Capcom Marks Resident Evil’s 30th Anniversary With Promise of More to Come
Capcom’s Resident Evil series turned 30 on 22 March 2026, and series executive producer Jun Takeuchi marked the occasion with a personal letter to fans — thanking players for the franchise’s 30-year run and the recent launch of Resident Evil Requiem, which has now reached more than six million players worldwide.
The message arrived exactly three decades after the original Resident Evil launched on PlayStation on 22nd March 1996, founding the survival horror genre that Capcom would build into a 150-million-unit franchise over 30 years.
Jun Takeuchi’s Letter to Fans — What Capcom Said
Takeuchi addressed “all the fans who have supported us along the way since the release of our first game on 22nd March, 1996 — exactly thirty years ago today.” The letter, published via Capcom’s official Resident Evil channels, is reflective and direct in acknowledging the franchise’s community. It does not announce a new title.
Takeuchi’s letter also directly referenced Resident Evil Requiem’s setting: “With the return to Raccoon City, the place where it all began, we combined the two hearts of the series — horror and action — and packed them both into one title.” The mention of Raccoon City, the location at the centre of the original 1996 game, ties the anniversary milestone directly to the franchise’s most recent release.
A 30-Year Milestone in Survival Horror
The original Resident Evil, released in 1996, established survival horror as a commercial and creative force. Over three decades the franchise expanded across mainline entries, remakes, spin-offs, and live-action adaptations, accumulating more than 150 million units sold as of Capcom’s most recent reported figures (December 2024). Resident Evil Requiem, released in February 2026 and already played by more than six million people worldwide, is the franchise’s most recent mainline entry — Takeuchi’s anniversary letter arrives within weeks of that launch, a rare moment where a milestone message meets a live release.
“Even More Wonderful Experiences” — And No Timeline
The precise phrase Takeuchi used is “even more wonderful experiences are coming.” There is no game title attached, no release window, no platform. Capcom has given no indication of what form the next Resident Evil project takes — a new mainline entry, another remake following the pattern of Resident Evil 2, 3, and 4, or a spin-off continuing from Requiem. The company rarely pre-announces projects outside of dedicated showcase events, and none are currently confirmed for 2026.

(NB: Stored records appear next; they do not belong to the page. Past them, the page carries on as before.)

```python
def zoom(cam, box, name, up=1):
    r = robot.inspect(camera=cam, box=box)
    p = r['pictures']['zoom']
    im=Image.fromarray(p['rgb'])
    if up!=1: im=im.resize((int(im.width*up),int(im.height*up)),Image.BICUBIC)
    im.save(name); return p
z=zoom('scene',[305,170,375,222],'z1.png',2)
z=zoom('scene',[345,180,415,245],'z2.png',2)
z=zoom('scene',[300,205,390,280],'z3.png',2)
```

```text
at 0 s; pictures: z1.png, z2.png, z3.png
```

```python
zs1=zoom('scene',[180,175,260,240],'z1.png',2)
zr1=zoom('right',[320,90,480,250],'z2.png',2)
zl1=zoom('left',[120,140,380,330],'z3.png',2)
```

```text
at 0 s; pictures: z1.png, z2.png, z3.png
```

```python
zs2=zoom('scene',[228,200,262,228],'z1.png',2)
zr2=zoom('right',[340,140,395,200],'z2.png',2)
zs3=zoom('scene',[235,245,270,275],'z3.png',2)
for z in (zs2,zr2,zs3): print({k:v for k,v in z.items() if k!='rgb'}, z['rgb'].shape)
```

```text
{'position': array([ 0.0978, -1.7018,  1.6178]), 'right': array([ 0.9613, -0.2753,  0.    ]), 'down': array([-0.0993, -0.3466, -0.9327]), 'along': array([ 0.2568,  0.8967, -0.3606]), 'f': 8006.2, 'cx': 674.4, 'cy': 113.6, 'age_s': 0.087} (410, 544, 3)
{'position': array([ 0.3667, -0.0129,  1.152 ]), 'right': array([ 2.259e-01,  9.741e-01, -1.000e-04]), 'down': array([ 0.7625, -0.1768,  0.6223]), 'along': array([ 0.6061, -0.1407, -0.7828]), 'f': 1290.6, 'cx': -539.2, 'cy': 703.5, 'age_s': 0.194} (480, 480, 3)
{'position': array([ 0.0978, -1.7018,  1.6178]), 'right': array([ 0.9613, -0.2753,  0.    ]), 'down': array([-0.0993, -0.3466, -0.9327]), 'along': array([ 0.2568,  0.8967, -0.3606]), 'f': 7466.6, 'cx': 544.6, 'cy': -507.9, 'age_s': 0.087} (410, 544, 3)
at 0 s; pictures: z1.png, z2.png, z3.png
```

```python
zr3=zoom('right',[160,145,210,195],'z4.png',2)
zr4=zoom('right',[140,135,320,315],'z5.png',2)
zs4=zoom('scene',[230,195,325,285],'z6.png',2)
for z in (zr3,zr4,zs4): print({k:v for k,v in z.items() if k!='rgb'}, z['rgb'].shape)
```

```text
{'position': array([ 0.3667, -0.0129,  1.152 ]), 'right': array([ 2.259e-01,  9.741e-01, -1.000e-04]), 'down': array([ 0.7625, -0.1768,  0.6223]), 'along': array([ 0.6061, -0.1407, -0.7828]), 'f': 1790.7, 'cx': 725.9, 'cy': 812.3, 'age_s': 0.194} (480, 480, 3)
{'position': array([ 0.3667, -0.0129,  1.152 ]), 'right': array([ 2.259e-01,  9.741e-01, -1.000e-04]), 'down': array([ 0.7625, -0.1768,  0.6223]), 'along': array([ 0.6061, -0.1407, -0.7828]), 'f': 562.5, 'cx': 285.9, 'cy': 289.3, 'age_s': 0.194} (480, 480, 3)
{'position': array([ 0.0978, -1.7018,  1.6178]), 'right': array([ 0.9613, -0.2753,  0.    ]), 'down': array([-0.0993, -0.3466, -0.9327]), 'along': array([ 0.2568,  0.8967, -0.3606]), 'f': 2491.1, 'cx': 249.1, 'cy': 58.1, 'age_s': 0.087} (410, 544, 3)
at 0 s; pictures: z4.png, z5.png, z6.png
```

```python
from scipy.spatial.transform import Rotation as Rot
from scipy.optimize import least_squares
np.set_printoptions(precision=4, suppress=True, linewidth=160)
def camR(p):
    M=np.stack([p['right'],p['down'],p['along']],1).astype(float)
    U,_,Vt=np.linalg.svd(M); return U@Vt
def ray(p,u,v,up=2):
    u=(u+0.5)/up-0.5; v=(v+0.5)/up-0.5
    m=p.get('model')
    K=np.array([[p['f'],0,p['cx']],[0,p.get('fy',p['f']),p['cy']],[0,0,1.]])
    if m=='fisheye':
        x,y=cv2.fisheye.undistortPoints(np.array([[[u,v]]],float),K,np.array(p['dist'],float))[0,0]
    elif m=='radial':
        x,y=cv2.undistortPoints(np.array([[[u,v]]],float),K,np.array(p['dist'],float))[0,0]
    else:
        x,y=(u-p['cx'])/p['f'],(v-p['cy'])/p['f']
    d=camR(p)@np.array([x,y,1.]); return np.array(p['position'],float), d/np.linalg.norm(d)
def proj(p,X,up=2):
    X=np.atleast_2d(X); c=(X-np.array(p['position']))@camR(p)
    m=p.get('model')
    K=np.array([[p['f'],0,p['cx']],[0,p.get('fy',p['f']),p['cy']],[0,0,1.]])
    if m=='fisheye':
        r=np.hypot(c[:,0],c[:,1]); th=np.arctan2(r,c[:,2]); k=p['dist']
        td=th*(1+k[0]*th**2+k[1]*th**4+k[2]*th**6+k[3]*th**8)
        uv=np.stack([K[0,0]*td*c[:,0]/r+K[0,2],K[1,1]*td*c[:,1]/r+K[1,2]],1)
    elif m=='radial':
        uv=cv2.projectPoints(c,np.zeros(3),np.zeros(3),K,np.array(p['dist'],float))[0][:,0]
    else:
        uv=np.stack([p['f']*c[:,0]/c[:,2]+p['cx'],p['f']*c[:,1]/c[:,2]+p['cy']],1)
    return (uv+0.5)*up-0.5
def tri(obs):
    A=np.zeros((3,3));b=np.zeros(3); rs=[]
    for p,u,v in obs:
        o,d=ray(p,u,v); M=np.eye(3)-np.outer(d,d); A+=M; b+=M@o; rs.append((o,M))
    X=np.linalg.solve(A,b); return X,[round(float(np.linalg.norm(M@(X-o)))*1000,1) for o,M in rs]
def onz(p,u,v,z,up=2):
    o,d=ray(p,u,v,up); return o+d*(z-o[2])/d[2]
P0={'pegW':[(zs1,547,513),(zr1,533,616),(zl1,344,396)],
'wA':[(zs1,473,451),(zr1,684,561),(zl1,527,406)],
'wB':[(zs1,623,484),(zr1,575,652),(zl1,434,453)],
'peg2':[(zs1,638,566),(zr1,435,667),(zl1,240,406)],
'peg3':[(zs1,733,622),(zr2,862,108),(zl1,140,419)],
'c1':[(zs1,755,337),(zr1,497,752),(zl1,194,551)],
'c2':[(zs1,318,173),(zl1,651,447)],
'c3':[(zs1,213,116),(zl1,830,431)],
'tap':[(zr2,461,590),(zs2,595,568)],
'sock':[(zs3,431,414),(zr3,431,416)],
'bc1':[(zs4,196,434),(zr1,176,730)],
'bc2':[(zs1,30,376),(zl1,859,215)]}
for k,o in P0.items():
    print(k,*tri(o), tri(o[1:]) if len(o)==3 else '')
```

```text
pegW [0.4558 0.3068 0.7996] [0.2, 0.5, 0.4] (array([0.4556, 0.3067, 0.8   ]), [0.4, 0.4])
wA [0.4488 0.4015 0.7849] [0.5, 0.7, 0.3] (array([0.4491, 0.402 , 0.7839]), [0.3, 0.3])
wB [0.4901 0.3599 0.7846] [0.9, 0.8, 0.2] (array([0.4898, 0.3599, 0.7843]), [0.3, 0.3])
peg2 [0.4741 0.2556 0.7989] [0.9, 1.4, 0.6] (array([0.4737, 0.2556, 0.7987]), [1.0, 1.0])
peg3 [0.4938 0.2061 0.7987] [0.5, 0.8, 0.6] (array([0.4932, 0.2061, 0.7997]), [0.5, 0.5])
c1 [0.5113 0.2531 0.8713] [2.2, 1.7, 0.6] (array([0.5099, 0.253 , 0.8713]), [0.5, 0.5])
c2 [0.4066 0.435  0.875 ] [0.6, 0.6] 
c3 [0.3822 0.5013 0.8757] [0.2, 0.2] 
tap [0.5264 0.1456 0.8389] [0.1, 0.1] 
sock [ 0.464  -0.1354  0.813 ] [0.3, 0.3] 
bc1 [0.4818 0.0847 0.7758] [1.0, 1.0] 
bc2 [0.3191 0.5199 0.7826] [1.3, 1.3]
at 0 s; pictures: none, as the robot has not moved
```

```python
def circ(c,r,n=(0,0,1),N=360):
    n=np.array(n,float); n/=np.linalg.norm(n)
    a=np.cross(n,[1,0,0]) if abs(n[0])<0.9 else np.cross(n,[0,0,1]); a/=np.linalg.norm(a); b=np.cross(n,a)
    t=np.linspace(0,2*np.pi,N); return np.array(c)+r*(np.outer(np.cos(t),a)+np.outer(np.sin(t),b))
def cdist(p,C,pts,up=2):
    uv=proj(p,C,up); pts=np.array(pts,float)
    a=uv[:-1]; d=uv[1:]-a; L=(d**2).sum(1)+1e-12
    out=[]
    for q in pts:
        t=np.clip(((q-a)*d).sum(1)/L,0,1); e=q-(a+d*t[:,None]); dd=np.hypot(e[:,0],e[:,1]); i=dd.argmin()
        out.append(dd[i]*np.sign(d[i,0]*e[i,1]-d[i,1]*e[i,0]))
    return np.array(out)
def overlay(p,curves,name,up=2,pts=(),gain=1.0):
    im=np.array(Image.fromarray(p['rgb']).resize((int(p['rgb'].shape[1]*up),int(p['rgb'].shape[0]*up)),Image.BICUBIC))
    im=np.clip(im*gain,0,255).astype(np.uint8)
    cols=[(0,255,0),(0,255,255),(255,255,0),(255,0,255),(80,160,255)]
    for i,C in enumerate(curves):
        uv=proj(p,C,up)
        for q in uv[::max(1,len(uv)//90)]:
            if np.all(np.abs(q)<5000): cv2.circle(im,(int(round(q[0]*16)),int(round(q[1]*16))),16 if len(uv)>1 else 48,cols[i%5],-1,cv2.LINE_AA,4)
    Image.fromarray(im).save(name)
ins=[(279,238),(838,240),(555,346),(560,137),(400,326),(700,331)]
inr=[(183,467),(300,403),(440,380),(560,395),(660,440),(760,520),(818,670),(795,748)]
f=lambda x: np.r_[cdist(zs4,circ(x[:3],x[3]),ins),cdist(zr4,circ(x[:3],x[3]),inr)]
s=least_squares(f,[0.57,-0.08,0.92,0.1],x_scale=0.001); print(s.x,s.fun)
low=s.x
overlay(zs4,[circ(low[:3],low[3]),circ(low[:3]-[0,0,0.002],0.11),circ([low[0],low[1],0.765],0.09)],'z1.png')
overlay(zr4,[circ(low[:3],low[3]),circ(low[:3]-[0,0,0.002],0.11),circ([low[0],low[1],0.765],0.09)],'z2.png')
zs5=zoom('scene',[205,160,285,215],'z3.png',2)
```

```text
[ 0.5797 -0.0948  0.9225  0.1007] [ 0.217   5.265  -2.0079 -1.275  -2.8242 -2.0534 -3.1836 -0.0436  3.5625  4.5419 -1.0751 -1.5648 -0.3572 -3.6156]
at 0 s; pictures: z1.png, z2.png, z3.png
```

What This Means for Players Waiting on the Next Entry
What Capcom confirmed on the 30th anniversary:
– The Resident Evil franchise has now turned 30 (22 March 1996–2026)
– Resident Evil Requiem has exceeded six million players worldwide
– A story expansion for Requiem is in development, set to “delve deeper into the world of Requiem”
– More games are coming (“even more wonderful experiences”) — no title, date, or platform specified
What Capcom did not confirm:
– A new mainline game title
– A release window for any future entry
– A dedicated showcase or announcement event
The practical read is this: from the executive producer responsible for overseeing a franchise that has sold more than 150 million copies, the pledge that more is coming carries more weight than a generic press statement. The franchise spent years in genuine creative uncertainty between Resident Evil 6 in 2012 and the series-defining Resident Evil 7: Biohazard in 2017. A direct commitment from the series’ executive producer, issued on the franchise’s 30th birthday, is a meaningful signal — even without a date.
Resident Evil has built a strong following across Southeast Asia — Malaysia, Indonesia, Thailand, and the Philippines are among Capcom’s most active PC and PlayStation markets in the region, where each mainline entry and remake has charted consistently. The franchise’s recent multiplatform pattern — PC, PlayStation 5, Xbox Series X|S, and Nintendo Switch 2 for Requiem — makes it reasonable to expect any future release follows the same wide distribution.
What the Franchise Looks Like From Here
Nothing about a next game is confirmed. That is the honest position after Takeuchi’s letter. What it does confirm is intent: the team behind the franchise is using the 30-year mark to signal continued investment, not to close a chapter.
What is confirmed: Capcom has announced a story expansion for Resident Evil Requiem that will “delve deeper into the world of Requiem”, though no release date or scope has been provided. Beyond that, the wait for a new mainline announcement continues.
Capcom’s pattern has been to announce new Resident Evil titles through dedicated showcase events, most of which have been unscheduled surprises rather than pre-announced press calendars. The wait for specifics continues, but Takeuchi’s message makes clear the franchise has more to say — the question is when Capcom decides to say it.